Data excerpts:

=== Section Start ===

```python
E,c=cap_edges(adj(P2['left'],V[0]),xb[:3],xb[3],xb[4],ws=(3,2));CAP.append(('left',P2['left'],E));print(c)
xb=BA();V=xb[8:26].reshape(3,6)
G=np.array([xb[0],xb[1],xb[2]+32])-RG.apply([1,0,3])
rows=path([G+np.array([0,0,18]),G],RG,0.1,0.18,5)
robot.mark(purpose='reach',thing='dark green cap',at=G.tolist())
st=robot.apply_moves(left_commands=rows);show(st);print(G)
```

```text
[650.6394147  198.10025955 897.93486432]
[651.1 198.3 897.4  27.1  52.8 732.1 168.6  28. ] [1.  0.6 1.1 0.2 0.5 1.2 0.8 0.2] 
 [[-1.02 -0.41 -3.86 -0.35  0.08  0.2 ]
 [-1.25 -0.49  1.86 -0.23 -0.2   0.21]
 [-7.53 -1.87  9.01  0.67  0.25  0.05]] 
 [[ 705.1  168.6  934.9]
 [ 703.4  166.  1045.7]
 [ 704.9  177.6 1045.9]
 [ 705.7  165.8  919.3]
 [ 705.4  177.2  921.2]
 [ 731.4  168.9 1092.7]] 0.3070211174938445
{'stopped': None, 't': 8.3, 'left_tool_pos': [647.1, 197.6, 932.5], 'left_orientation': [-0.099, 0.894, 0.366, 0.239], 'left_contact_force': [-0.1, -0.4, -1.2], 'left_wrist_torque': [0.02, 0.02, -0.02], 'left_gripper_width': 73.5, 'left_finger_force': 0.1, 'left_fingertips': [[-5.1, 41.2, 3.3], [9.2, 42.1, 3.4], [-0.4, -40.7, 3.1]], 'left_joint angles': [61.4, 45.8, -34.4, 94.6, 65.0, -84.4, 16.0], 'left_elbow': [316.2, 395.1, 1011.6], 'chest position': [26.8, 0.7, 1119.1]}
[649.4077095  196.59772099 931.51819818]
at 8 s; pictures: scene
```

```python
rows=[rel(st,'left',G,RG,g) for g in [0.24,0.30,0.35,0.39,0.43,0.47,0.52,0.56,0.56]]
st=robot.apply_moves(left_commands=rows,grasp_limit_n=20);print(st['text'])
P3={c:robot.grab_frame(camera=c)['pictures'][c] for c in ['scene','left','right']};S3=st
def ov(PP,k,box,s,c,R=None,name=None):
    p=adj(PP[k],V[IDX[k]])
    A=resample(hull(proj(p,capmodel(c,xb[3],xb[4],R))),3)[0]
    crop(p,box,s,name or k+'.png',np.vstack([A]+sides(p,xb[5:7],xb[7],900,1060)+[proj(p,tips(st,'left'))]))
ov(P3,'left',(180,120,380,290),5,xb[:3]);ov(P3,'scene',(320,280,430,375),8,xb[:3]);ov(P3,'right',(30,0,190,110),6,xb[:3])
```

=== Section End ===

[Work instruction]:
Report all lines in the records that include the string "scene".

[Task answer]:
at 8 s; pictures: scene
P3={c:robot.grab_frame(camera=c)['pictures'][c] for c in ['scene','left','right']};S3=st
ov(P3,'left',(180,120,380,290),5,xb[:3]);ov(P3,'scene',(320,280,430,375),8,xb[:3]);ov(P3,'right',(30,0,190,110),6,xb[:3])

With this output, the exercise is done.